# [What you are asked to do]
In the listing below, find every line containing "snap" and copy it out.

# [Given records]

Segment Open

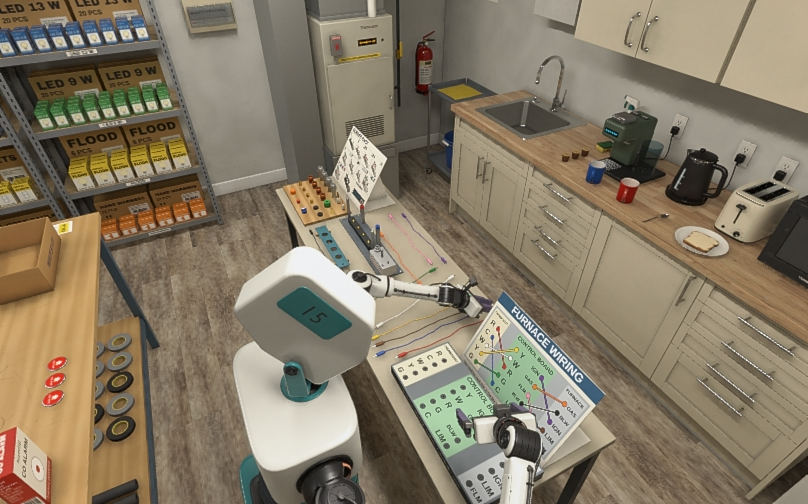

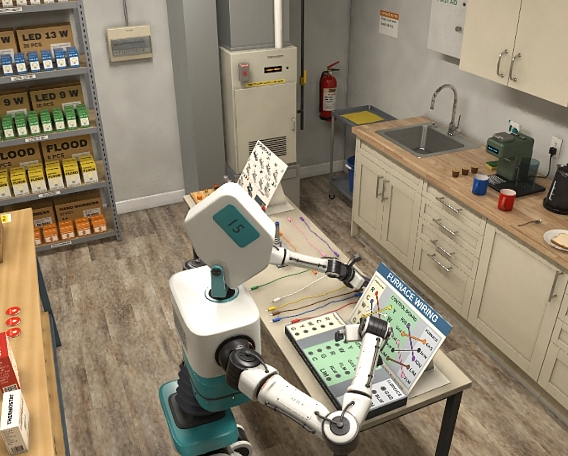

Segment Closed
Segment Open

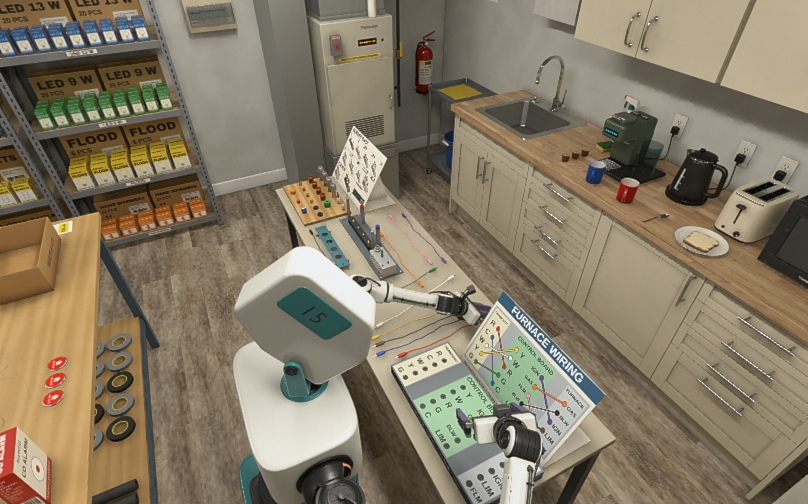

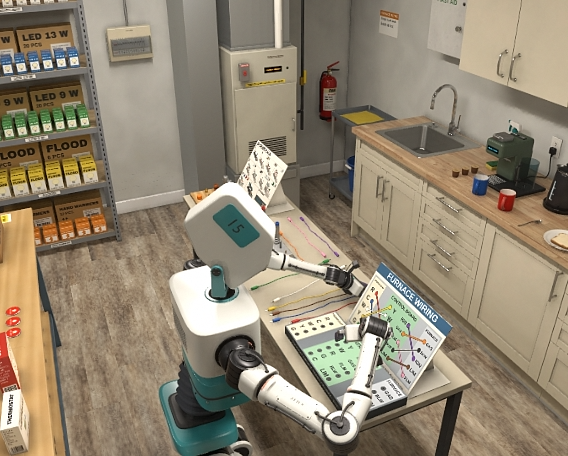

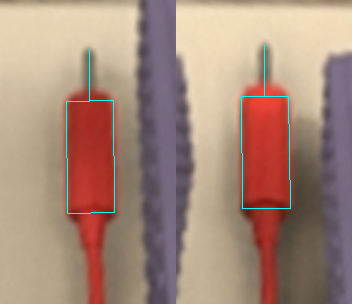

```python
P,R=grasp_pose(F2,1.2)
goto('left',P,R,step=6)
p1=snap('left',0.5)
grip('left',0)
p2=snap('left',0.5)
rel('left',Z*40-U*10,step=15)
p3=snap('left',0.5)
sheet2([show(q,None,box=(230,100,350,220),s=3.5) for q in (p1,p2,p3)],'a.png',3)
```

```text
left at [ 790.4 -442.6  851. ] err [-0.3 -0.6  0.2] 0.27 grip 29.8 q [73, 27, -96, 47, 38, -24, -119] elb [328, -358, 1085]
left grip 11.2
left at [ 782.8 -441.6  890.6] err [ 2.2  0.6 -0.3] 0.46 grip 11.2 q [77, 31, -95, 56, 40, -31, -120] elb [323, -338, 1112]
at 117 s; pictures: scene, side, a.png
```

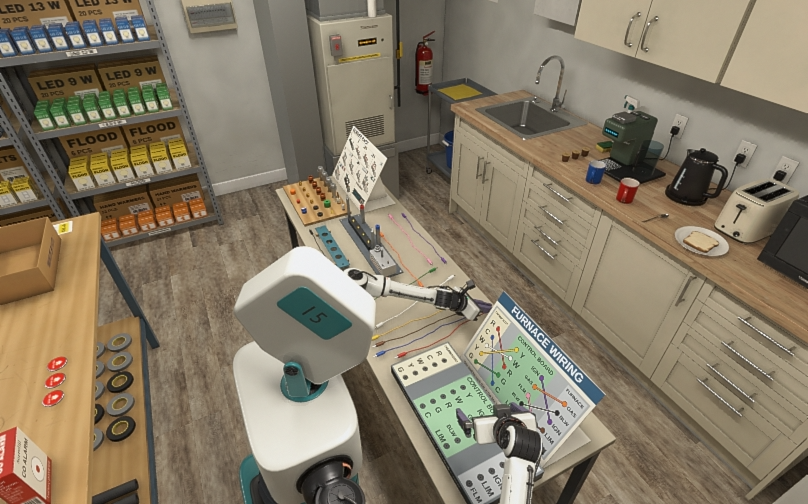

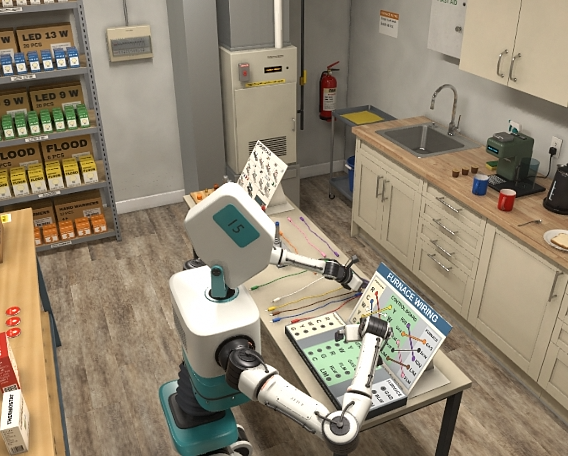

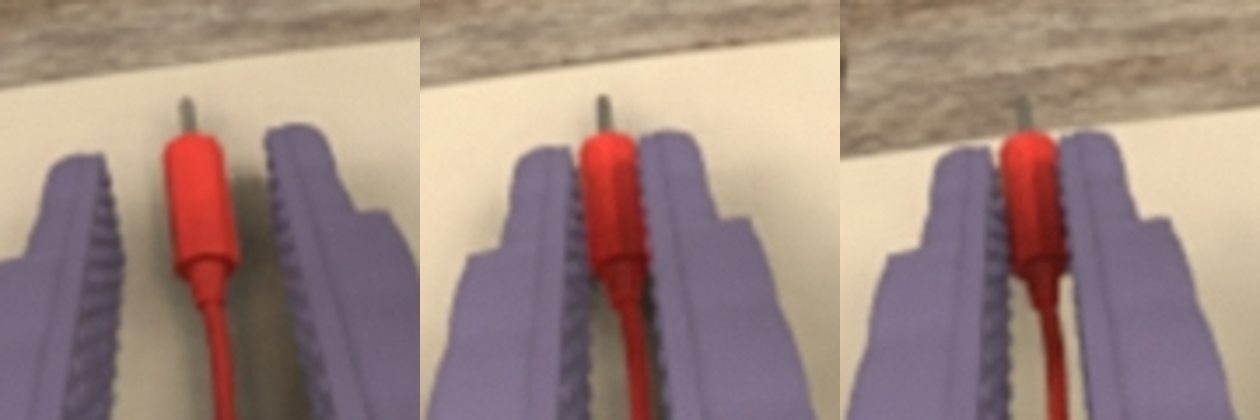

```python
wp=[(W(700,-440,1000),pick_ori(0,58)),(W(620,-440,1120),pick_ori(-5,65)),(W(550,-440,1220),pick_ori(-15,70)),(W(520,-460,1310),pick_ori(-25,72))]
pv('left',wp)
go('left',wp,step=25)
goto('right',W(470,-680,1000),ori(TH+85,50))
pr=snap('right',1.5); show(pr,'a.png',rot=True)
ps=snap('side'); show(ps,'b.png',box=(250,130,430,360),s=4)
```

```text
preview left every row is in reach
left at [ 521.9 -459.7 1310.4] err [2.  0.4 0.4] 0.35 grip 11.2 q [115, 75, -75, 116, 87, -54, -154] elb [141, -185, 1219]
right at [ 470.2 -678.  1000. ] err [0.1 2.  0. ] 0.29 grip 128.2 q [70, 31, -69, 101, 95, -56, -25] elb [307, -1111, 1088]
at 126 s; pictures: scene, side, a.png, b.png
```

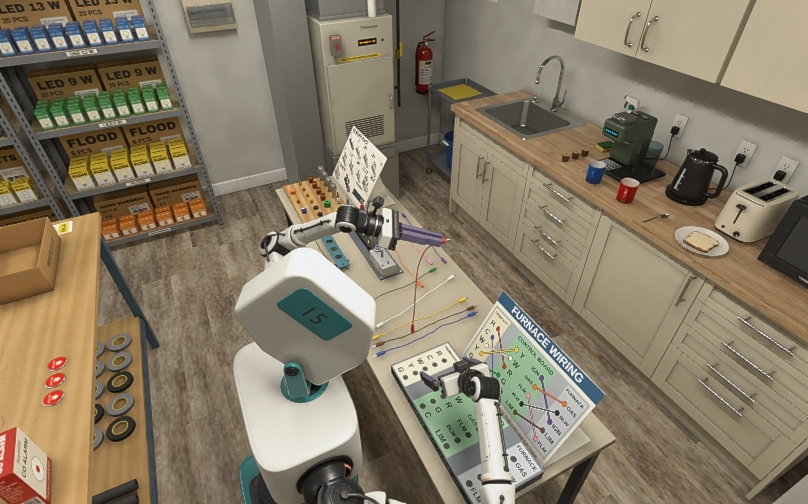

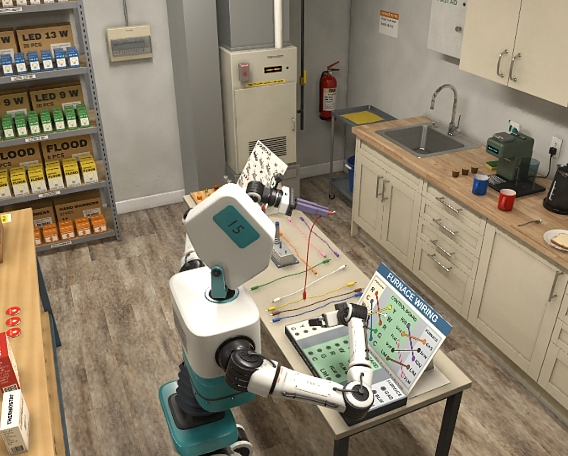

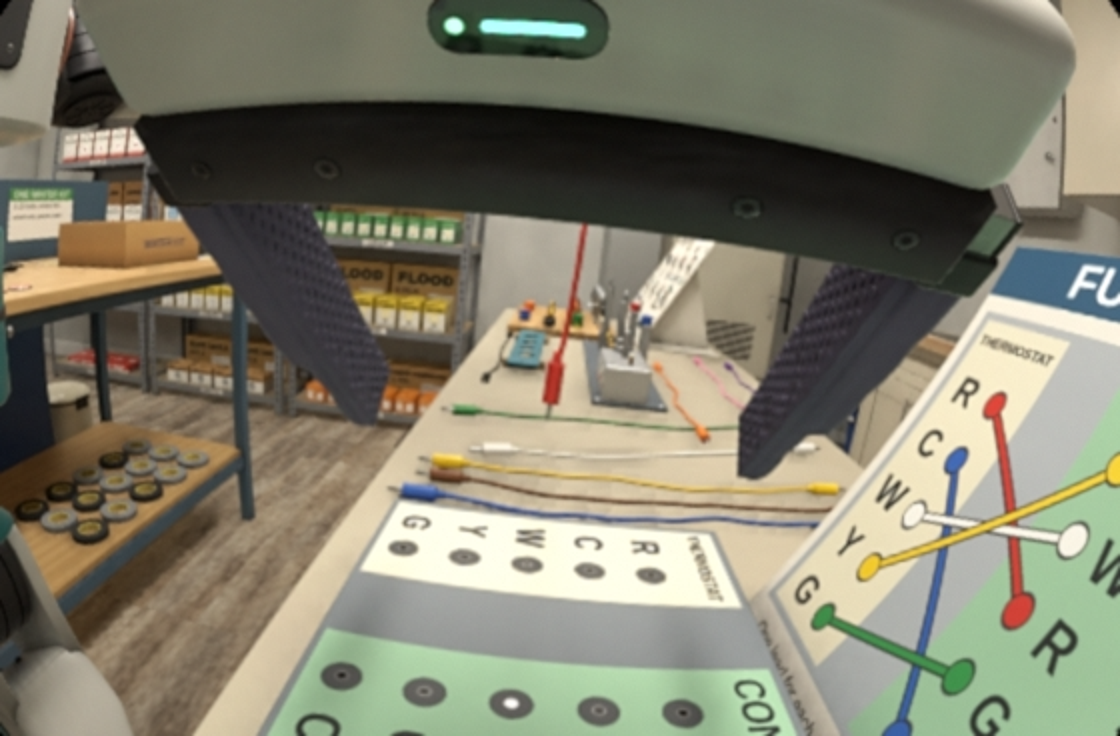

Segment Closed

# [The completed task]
p1=snap('left',0.5)
p2=snap('left',0.5)
p3=snap('left',0.5)
pr=snap('right',1.5); show(pr,'a.png',rot=True)
ps=snap('side'); show(ps,'b.png',box=(250,130,430,360),s=4)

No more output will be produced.